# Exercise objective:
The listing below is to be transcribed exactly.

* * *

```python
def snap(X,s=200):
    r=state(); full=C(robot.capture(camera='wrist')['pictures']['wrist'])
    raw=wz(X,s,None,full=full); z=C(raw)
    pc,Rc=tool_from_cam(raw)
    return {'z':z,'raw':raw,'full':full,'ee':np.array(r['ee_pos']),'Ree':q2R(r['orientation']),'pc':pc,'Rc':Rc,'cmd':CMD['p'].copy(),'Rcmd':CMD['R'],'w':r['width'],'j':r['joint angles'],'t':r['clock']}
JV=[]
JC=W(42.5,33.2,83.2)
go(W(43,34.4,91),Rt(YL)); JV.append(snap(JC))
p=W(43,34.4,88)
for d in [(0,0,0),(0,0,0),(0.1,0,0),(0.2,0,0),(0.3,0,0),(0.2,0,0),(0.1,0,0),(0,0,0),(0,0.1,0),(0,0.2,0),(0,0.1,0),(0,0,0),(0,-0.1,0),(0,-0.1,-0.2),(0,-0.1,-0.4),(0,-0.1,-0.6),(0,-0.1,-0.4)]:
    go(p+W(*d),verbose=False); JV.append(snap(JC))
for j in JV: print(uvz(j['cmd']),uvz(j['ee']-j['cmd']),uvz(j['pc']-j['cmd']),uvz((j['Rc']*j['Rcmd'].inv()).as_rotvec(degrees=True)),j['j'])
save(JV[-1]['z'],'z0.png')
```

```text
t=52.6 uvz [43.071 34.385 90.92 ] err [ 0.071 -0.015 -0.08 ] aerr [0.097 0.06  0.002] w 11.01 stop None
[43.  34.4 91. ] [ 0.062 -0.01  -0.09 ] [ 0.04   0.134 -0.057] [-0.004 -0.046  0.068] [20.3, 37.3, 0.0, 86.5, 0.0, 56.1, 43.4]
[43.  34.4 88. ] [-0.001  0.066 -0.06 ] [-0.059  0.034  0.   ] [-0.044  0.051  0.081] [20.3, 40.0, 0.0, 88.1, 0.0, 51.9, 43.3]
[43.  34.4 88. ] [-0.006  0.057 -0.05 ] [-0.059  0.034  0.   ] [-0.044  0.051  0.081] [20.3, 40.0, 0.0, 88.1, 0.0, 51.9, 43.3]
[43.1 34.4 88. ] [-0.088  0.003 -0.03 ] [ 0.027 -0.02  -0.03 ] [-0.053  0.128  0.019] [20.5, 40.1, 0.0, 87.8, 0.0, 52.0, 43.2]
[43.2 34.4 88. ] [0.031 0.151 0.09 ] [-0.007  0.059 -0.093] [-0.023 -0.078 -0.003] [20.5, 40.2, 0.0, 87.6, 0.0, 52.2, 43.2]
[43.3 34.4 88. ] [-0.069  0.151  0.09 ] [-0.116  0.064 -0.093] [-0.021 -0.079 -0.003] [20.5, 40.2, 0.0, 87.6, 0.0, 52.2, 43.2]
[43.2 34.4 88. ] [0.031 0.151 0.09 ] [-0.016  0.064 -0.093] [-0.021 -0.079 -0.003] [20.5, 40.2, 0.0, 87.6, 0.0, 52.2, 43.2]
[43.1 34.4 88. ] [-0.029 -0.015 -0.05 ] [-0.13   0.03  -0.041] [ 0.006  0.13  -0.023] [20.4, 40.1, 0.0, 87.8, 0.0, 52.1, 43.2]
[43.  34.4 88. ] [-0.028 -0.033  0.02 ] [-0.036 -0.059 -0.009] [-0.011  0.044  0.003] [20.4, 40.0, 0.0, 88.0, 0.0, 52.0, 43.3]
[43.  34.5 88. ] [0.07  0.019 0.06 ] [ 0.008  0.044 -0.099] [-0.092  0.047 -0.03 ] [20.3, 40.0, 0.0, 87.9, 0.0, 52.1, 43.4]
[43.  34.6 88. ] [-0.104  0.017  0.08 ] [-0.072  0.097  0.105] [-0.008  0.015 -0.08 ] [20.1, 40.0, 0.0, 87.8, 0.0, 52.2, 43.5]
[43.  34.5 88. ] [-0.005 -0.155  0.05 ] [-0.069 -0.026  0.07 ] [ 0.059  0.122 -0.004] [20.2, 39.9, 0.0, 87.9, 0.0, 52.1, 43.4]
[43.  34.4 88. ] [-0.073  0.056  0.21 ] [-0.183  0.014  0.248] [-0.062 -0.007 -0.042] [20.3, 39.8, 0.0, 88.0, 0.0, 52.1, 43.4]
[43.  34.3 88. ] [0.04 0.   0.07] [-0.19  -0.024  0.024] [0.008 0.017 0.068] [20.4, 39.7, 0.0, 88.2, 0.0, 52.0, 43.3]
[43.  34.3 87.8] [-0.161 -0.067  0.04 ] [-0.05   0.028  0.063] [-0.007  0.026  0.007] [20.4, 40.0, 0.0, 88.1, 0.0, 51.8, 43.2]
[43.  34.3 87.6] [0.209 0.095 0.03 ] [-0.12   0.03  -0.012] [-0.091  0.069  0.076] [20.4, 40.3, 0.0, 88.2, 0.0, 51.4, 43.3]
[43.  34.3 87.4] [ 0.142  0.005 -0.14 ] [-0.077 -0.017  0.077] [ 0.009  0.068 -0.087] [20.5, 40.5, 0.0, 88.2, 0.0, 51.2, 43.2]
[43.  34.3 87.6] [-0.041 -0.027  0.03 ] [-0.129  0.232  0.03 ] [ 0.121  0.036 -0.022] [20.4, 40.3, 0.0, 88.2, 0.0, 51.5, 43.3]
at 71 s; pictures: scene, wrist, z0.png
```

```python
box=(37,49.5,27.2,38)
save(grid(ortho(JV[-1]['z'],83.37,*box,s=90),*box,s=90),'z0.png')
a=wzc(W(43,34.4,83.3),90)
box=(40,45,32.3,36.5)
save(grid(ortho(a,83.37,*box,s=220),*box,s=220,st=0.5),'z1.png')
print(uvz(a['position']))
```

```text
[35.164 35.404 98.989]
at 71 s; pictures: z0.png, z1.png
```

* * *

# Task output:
```python
def snap(X,s=200):
    r=state(); full=C(robot.capture(camera='wrist')['pictures']['wrist'])
    raw=wz(X,s,None,full=full); z=C(raw)
    pc,Rc=tool_from_cam(raw)
    return {'z':z,'raw':raw,'full':full,'ee':np.array(r['ee_pos']),'Ree':q2R(r['orientation']),'pc':pc,'Rc':Rc,'cmd':CMD['p'].copy(),'Rcmd':CMD['R'],'w':r['width'],'j':r['joint angles'],'t':r['clock']}
JV=[]
JC=W(42.5,33.2,83.2)
go(W(43,34.4,91),Rt(YL)); JV.append(snap(JC))
p=W(43,34.4,88)
for d in [(0,0,0),(0,0,0),(0.1,0,0),(0.2,0,0),(0.3,0,0),(0.2,0,0),(0.1,0,0),(0,0,0),(0,0.1,0),(0,0.2,0),(0,0.1,0),(0,0,0),(0,-0.1,0),(0,-0.1,-0.2),(0,-0.1,-0.4),(0,-0.1,-0.6),(0,-0.1,-0.4)]:
    go(p+W(*d),verbose=False); JV.append(snap(JC))
for j in JV: print(uvz(j['cmd']),uvz(j['ee']-j['cmd']),uvz(j['pc']-j['cmd']),uvz((j['Rc']*j['Rcmd'].inv()).as_rotvec(degrees=True)),j['j'])
save(JV[-1]['z'],'z0.png')
```

```text
t=52.6 uvz [43.071 34.385 90.92 ] err [ 0.071 -0.015 -0.08 ] aerr [0.097 0.06  0.002] w 11.01 stop None
[43.  34.4 91. ] [ 0.062 -0.01  -0.09 ] [ 0.04   0.134 -0.057] [-0.004 -0.046  0.068] [20.3, 37.3, 0.0, 86.5, 0.0, 56.1, 43.4]
[43.  34.4 88. ] [-0.001  0.066 -0.06 ] [-0.059  0.034  0.   ] [-0.044  0.051  0.081] [20.3, 40.0, 0.0, 88.1, 0.0, 51.9, 43.3]
[43.  34.4 88. ] [-0.006  0.057 -0.05 ] [-0.059  0.034  0.   ] [-0.044  0.051  0.081] [20.3, 40.0, 0.0, 88.1, 0.0, 51.9, 43.3]
[43.1 34.4 88. ] [-0.088  0.003 -0.03 ] [ 0.027 -0.02  -0.03 ] [-0.053  0.128  0.019] [20.5, 40.1, 0.0, 87.8, 0.0, 52.0, 43.2]
[43.2 34.4 88. ] [0.031 0.151 0.09 ] [-0.007  0.059 -0.093] [-0.023 -0.078 -0.003] [20.5, 40.2, 0.0, 87.6, 0.0, 52.2, 43.2]
[43.3 34.4 88. ] [-0.069  0.151  0.09 ] [-0.116  0.064 -0.093] [-0.021 -0.079 -0.003] [20.5, 40.2, 0.0, 87.6, 0.0, 52.2, 43.2]
[43.2 34.4 88. ] [0.031 0.151 0.09 ] [-0.016  0.064 -0.093] [-0.021 -0.079 -0.003] [20.5, 40.2, 0.0, 87.6, 0.0, 52.2, 43.2]
[43.1 34.4 88. ] [-0.029 -0.015 -0.05 ] [-0.13   0.03  -0.041] [ 0.006  0.13  -0.023] [20.4, 40.1, 0.0, 87.8, 0.0, 52.1, 43.2]
[43.  34.4 88. ] [-0.028 -0.033  0.02 ] [-0.036 -0.059 -0.009] [-0.011  0.044  0.003] [20.4, 40.0, 0.0, 88.0, 0.0, 52.0, 43.3]
[43.  34.5 88. ] [0.07  0.019 0.06 ] [ 0.008  0.044 -0.099] [-0.092  0.047 -0.03 ] [20.3, 40.0, 0.0, 87.9, 0.0, 52.1, 43.4]
[43.  34.6 88. ] [-0.104  0.017  0.08 ] [-0.072  0.097  0.105] [-0.008  0.015 -0.08 ] [20.1, 40.0, 0.0, 87.8, 0.0, 52.2, 43.5]
[43.  34.5 88. ] [-0.005 -0.155  0.05 ] [-0.069 -0.026  0.07 ] [ 0.059  0.122 -0.004] [20.2, 39.9, 0.0, 87.9, 0.0, 52.1, 43.4]
[43.  34.4 88. ] [-0.073  0.056  0.21 ] [-0.183  0.014  0.248] [-0.062 -0.007 -0.042] [20.3, 39.8, 0.0, 88.0, 0.0, 52.1, 43.4]
[43.  34.3 88. ] [0.04 0.   0.07] [-0.19  -0.024  0.024] [0.008 0.017 0.068] [20.4, 39.7, 0.0, 88.2, 0.0, 52.0, 43.3]
[43.  34.3 87.8] [-0.161 -0.067  0.04 ] [-0.05   0.028  0.063] [-0.007  0.026  0.007] [20.4, 40.0, 0.0, 88.1, 0.0, 51.8, 43.2]
[43.  34.3 87.6] [0.209 0.095 0.03 ] [-0.12   0.03  -0.012] [-0.091  0.069  0.076] [20.4, 40.3, 0.0, 88.2, 0.0, 51.4, 43.3]
[43.  34.3 87.4] [ 0.142  0.005 -0.14 ] [-0.077 -0.017  0.077] [ 0.009  0.068 -0.087] [20.5, 40.5, 0.0, 88.2, 0.0, 51.2, 43.2]
[43.  34.3 87.6] [-0.041 -0.027  0.03 ] [-0.129  0.232  0.03 ] [ 0.121  0.036 -0.022] [20.4, 40.3, 0.0, 88.2, 0.0, 51.5, 43.3]
at 71 s; pictures: scene, wrist, z0.png
```

```python
box=(37,49.5,27.2,38)
save(grid(ortho(JV[-1]['z'],83.37,*box,s=90),*box,s=90),'z0.png')
a=wzc(W(43,34.4,83.3),90)
box=(40,45,32.3,36.5)
save(grid(ortho(a,83.37,*box,s=220),*box,s=220,st=0.5),'z1.png')
print(uvz(a['position']))
```

```text
[35.164 35.404 98.989]
at 71 s; pictures: z0.png, z1.png
```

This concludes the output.